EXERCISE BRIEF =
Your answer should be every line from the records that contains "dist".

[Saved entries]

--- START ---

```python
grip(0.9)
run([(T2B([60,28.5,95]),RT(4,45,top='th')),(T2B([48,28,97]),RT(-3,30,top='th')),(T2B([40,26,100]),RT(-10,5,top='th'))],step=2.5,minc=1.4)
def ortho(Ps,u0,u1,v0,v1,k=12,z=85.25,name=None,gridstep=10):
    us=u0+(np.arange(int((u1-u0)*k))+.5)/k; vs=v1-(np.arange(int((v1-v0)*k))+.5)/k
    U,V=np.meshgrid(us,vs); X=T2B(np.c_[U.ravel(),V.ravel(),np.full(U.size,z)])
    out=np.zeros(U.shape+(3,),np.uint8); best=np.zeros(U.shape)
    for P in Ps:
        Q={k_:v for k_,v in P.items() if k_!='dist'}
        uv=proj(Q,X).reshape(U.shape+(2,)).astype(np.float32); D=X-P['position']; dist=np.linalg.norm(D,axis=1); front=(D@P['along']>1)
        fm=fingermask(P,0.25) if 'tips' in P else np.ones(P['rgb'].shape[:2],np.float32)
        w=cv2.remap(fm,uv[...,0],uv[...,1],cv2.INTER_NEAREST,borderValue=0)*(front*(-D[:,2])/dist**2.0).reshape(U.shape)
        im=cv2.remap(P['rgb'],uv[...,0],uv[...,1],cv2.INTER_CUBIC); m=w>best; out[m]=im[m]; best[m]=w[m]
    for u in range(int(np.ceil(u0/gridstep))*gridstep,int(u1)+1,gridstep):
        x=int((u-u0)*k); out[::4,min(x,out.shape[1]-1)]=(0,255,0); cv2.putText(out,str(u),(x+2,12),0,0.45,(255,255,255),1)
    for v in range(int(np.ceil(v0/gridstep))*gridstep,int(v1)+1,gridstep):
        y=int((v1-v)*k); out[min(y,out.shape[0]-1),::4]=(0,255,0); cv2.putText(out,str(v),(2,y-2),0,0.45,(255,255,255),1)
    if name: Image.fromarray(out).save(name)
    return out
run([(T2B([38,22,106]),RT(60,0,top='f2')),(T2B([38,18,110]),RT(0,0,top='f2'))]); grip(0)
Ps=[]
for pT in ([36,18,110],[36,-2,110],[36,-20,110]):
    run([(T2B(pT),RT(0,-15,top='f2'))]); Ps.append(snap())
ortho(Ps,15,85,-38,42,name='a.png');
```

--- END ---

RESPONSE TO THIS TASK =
        Q={k_:v for k_,v in P.items() if k_!='dist'}
        uv=proj(Q,X).reshape(U.shape+(2,)).astype(np.float32); D=X-P['position']; dist=np.linalg.norm(D,axis=1); front=(D@P['along']>1)
        w=cv2.remap(fm,uv[...,0],uv[...,1],cv2.INTER_NEAREST,borderValue=0)*(front*(-D[:,2])/dist**2.0).reshape(U.shape)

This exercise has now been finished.